When the call came to rally on May Day in New Haven to Free Bobby! (a slogan which had somehow mysteriously appeared writ large across various Uptown campus buildings), a couple dozen of the most active radicals at the school headed up there, to join 15,000 other protesters crashing in Yale dorms and rallying on the New Haven Green.

Friday, May 1 was a very tense day, which foreshadowed the month to come in its combination of repression and concession. The governor had persuaded Nixon’s Attorney General, John Mitchell, to airlift 4,000 Army paratroops and Marines from Fort Bragg and Camp Lejeune for deployment in New Haven! Meanwhile, Connecticut National Guard troops in APCs and tanks were stationed around the city.

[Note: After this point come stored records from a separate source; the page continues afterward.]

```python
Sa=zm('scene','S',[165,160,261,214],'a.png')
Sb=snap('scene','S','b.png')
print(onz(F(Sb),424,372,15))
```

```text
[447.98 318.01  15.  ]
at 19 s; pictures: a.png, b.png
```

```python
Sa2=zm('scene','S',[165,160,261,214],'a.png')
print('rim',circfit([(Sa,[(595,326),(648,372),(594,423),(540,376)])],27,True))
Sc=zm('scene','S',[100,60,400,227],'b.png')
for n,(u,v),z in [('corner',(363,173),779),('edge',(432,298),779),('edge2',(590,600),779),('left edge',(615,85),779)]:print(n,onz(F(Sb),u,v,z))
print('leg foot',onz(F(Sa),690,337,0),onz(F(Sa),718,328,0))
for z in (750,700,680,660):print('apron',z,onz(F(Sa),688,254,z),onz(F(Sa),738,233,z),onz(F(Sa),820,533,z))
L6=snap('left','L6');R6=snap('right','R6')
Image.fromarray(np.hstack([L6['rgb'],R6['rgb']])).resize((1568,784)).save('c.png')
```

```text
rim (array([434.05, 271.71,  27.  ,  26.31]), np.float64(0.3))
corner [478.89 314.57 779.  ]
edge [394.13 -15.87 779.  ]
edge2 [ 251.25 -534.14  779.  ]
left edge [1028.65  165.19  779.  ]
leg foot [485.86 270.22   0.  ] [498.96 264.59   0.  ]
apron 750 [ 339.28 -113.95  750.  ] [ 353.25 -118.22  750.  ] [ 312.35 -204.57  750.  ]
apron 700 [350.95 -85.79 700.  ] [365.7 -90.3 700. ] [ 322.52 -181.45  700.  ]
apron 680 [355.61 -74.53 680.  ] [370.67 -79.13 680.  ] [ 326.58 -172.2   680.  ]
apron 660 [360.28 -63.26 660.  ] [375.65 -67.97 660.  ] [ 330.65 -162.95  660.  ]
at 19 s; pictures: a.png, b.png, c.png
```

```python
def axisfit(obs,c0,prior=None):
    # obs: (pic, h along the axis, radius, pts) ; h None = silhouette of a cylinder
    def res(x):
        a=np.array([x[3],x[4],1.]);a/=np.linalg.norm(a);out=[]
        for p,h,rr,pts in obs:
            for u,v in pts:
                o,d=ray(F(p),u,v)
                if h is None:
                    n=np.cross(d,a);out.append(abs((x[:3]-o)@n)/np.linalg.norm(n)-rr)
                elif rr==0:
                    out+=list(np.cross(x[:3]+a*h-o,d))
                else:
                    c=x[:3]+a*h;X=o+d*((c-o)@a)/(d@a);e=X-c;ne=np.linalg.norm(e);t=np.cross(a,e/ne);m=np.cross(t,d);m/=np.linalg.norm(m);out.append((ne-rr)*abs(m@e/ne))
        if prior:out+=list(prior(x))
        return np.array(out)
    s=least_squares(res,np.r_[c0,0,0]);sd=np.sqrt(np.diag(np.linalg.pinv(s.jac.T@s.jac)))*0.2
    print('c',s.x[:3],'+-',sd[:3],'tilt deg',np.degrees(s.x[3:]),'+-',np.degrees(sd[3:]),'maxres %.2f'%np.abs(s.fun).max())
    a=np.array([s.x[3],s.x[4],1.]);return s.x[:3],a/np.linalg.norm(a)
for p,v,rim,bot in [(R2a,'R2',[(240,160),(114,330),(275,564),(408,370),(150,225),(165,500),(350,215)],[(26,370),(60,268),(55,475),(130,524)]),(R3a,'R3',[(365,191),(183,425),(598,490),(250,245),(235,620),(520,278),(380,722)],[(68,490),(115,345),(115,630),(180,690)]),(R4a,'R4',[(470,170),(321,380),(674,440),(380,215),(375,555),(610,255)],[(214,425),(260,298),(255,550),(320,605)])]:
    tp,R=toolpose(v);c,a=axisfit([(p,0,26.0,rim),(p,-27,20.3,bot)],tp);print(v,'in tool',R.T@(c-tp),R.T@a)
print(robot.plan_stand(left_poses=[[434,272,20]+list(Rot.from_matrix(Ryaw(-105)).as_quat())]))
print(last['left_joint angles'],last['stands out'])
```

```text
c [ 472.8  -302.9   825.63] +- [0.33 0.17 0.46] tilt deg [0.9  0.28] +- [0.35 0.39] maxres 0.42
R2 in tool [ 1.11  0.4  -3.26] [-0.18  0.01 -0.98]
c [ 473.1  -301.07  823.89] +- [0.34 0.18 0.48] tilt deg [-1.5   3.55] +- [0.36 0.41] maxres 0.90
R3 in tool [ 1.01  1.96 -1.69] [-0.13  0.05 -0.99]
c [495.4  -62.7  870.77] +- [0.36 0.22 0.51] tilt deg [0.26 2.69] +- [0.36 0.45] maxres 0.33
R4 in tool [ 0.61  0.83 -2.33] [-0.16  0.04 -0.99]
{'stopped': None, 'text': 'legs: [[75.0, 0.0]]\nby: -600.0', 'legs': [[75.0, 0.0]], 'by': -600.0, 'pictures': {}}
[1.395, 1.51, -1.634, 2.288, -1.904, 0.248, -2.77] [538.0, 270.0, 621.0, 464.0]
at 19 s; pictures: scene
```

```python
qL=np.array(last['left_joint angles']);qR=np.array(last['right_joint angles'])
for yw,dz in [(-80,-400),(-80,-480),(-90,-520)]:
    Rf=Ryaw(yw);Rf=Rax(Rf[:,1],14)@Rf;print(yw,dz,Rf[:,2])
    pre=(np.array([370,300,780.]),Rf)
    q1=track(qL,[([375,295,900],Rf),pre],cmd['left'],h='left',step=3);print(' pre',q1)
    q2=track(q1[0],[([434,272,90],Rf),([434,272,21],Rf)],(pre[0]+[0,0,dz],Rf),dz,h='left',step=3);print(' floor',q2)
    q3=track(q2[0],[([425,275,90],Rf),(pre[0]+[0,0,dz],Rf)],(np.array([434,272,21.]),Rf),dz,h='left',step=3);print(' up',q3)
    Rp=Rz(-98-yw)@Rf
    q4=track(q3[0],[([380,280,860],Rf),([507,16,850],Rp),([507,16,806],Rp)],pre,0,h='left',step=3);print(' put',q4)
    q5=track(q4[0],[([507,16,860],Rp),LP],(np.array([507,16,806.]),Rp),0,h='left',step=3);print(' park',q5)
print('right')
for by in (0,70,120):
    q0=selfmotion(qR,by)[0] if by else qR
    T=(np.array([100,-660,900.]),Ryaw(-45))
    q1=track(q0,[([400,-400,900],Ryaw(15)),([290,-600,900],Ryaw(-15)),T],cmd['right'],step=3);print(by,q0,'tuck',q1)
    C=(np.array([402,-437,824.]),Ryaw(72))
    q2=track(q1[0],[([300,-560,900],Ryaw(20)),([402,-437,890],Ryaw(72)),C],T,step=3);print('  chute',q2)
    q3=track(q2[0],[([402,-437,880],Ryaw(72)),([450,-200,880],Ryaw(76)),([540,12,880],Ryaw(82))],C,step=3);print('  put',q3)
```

At the same time Yale University head Kingman Brewster, facing a substantial groundswell of support for Seale within his elite student body, famously set himself against the establishment, declaring at a mass faculty meeting, to the horror of many alumni:

“I personally want to say that I am appalled and ashamed that things should have come to such a pass in this country that I am skeptical of the ability of Black revolutionaries to achieve a fair trial anywhere in the United States."
Significantly, that faculty meeting was dealing with the threat of a student strike at Yale, endorsed at a 1500 student rally where a Panther spokesman declared “That Panther and that Bulldog gonna move together!" In a pre-emptive strike, the profs voted to suspend business as usual. Faculty members didn’t have to hold classes, and no students would be penalized academically for not attending.

Finally, Brewster had decided to open the campus to the protestors, so as to avoid making Yale an easy target for us. Meanwhile, he negotiated with established organizers and leaders from New Haven’s Black community and the upstart Panther chapter there to ensure that dangerous violence wouldn’t break out. Even New Haven’s police chief fought for authority over the military contingent, and they were kept out of sight for the most part.

It was still a close thing on May Day. The afternoon rally was, as rallies tend to be, peaceful and long and boring, even with the occasional whiff of tear gas. In the evening, there were running skirmishes in the campus area, some clearly the work of provocateurs, and tear gas aplenty. We were ready to rumble, but the tactical and political leadership, headed by the Panthers, directed us to keep things cool. New Haven didn’t blow.

Nothing I’ve read mentions the most important thing to come out of the rally. We voted to respond to Nixon’s Cambodia invasion with a national student strike (which, though we didn’t yet grasp it, was already underway). And we laid out three main demands for the strike:

US Out Of Southeast Asia

End Campus Complicity With The War Machine

Free Bobby Seale & All Political Prisoners


With no widely-recognized national student organization to provide direction to the forces already set in motion, this call did a lot to lay down the political terms on which the events of May ’70 would take place. Campus after campus took the three demands up. Indeed, they were just what the doctor ordered—very broad, revolutionary in fact, but still specific, and representing mass sentiment among a whole layer in every part of the country and every section of the people, millions who had been thrown into motion by the ferment of the ‘60s.